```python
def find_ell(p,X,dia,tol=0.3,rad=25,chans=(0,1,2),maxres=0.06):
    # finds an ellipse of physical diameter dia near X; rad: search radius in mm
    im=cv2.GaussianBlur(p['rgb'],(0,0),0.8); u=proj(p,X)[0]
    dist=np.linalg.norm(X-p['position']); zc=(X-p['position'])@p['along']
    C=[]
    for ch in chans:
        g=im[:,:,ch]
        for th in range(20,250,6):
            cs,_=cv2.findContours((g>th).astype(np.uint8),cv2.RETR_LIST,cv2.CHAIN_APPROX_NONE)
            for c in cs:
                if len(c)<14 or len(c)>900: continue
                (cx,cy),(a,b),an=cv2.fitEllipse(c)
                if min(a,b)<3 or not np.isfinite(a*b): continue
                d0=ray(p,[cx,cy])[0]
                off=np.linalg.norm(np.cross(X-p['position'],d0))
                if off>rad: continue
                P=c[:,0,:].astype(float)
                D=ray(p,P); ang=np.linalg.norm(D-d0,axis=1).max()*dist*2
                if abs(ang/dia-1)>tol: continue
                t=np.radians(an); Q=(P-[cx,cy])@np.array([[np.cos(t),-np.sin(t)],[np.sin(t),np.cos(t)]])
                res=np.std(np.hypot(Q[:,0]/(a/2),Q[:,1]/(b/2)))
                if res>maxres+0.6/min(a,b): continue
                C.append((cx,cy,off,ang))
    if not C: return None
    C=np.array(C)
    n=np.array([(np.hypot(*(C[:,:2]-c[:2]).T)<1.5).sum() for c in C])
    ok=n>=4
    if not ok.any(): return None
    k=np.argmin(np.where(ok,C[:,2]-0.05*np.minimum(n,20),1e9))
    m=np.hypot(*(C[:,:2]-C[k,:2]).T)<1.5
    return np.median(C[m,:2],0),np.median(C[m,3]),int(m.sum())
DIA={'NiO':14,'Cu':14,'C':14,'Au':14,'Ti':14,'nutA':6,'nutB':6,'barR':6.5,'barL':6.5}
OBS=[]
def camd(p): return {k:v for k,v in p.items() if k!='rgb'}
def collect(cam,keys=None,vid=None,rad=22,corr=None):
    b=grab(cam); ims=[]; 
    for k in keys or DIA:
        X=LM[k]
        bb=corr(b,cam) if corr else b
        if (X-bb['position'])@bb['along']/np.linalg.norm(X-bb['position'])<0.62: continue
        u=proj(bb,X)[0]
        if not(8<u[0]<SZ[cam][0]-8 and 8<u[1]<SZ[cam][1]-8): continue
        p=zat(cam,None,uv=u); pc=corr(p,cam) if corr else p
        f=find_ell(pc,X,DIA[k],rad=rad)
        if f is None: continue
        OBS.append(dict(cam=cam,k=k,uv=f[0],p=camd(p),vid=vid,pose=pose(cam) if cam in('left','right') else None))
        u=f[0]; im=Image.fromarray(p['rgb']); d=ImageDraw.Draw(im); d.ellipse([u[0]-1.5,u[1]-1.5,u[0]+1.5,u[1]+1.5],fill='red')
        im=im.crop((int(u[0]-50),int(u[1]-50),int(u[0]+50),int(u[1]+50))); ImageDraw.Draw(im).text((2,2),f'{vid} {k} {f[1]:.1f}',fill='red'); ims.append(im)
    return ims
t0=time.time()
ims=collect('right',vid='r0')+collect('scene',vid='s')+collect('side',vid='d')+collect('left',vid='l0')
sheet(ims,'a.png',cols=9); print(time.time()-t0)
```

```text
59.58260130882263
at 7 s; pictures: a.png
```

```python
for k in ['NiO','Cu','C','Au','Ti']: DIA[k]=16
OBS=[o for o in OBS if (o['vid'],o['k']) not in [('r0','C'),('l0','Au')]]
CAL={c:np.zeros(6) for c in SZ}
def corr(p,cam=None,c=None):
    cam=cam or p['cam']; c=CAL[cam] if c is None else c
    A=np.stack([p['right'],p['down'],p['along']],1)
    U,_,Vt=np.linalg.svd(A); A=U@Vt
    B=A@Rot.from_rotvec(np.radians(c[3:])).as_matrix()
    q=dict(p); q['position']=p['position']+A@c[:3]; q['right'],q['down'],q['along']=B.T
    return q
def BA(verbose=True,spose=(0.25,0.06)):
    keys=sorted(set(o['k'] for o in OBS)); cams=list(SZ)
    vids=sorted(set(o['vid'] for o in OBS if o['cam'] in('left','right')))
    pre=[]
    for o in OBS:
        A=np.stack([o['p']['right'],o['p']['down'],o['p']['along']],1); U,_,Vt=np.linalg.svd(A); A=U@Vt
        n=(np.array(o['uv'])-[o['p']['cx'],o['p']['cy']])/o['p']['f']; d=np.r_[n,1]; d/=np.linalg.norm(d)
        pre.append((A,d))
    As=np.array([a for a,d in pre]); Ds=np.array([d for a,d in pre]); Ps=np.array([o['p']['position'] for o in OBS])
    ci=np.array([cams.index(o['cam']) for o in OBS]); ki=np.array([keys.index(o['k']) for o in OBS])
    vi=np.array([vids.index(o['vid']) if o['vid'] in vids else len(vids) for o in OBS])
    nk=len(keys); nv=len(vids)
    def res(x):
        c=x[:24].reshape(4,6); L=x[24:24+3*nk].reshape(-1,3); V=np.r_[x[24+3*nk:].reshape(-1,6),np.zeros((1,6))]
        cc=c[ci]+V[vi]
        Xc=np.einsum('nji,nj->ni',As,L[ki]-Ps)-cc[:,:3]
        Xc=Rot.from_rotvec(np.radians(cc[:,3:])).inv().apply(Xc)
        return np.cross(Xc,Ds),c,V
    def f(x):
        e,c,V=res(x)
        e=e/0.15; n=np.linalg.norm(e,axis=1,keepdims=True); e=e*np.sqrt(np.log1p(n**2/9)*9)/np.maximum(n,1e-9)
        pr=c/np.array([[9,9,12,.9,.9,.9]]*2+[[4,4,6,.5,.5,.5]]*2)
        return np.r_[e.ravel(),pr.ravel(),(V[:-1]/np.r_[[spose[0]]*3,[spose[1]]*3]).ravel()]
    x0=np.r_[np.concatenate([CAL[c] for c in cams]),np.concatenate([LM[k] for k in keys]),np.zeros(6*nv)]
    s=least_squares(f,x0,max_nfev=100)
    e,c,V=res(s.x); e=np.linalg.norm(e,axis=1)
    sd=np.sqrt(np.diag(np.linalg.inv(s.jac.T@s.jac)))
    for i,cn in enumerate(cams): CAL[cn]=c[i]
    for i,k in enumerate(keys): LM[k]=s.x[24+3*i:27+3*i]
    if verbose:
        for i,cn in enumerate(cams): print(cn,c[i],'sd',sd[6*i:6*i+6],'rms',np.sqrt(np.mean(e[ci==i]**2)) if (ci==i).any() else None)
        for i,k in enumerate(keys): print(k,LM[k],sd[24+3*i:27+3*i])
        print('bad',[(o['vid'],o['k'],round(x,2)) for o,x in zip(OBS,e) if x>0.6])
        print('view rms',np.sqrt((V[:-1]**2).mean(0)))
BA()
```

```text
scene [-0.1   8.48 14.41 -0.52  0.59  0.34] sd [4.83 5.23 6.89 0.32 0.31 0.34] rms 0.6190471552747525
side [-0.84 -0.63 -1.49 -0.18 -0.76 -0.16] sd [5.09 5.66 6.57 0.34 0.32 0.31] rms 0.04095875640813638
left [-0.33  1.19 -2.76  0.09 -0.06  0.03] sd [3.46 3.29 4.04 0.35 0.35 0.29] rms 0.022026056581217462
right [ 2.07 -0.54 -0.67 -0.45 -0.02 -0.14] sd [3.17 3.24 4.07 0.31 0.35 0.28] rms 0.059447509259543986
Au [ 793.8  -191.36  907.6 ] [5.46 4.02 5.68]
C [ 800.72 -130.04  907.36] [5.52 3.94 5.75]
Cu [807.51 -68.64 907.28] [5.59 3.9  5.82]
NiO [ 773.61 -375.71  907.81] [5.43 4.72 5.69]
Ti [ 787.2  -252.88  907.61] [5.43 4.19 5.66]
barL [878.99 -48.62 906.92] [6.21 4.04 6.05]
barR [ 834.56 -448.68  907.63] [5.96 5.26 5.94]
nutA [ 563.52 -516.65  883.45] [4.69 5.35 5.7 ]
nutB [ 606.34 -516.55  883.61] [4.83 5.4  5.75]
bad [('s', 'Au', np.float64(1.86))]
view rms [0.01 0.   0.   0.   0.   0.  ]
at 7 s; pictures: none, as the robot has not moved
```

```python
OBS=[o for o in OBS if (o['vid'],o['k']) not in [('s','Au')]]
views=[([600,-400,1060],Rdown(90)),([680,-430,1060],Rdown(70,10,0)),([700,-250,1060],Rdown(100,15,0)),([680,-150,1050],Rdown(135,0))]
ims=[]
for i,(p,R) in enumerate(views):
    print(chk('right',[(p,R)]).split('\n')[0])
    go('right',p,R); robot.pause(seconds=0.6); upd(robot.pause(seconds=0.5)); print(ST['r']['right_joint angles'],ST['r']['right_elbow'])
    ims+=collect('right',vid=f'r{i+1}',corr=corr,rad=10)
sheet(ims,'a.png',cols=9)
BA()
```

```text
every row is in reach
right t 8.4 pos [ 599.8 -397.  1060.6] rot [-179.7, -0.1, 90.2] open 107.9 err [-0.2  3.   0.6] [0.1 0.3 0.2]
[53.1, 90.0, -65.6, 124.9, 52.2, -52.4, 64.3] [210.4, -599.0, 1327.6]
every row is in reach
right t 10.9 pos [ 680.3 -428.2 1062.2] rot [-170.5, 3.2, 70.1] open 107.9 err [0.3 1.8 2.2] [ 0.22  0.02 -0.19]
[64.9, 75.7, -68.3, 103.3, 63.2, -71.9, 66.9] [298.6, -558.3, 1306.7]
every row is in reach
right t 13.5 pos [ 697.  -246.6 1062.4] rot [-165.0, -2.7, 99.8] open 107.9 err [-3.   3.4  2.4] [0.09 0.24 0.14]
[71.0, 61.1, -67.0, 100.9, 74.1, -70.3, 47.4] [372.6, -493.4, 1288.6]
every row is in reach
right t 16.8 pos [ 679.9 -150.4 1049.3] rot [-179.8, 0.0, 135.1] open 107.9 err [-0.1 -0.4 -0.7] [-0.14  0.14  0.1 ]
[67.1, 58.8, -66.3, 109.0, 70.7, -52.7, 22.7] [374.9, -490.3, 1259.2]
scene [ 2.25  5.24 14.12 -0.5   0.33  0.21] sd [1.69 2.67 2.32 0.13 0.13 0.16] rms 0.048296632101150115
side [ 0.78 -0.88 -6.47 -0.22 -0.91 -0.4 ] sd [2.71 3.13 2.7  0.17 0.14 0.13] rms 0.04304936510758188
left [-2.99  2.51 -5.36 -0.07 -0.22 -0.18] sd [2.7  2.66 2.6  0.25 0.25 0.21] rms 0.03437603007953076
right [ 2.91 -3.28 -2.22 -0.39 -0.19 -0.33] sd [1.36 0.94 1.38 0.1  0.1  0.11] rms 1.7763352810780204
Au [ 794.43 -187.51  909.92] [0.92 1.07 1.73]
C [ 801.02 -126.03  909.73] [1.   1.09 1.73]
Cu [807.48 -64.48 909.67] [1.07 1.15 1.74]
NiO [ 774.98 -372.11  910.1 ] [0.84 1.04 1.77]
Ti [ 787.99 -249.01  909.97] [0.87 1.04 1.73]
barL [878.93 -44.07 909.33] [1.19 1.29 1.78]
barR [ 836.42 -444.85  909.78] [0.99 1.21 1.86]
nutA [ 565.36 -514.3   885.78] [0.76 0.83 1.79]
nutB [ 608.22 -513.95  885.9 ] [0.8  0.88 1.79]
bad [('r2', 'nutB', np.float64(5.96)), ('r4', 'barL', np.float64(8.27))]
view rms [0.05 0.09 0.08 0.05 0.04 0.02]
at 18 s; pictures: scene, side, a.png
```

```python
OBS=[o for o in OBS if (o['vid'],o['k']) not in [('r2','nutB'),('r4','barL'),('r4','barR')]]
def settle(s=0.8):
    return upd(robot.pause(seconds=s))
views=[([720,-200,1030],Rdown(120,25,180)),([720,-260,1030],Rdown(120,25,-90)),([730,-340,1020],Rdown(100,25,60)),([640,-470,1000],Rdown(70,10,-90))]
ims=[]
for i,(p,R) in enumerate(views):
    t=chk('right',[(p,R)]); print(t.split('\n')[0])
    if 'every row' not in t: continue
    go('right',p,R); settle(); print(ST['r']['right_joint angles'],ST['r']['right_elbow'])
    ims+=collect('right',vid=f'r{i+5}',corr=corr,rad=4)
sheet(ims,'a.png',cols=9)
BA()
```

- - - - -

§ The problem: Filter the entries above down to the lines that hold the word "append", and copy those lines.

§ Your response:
                C.append((cx,cy,off,ang))
        OBS.append(dict(cam=cam,k=k,uv=f[0],p=camd(p),vid=vid,pose=pose(cam) if cam in('left','right') else None))
        im=im.crop((int(u[0]-50),int(u[1]-50),int(u[0]+50),int(u[1]+50))); ImageDraw.Draw(im).text((2,2),f'{vid} {k} {f[1]:.1f}',fill='red'); ims.append(im)
        pre.append((A,d))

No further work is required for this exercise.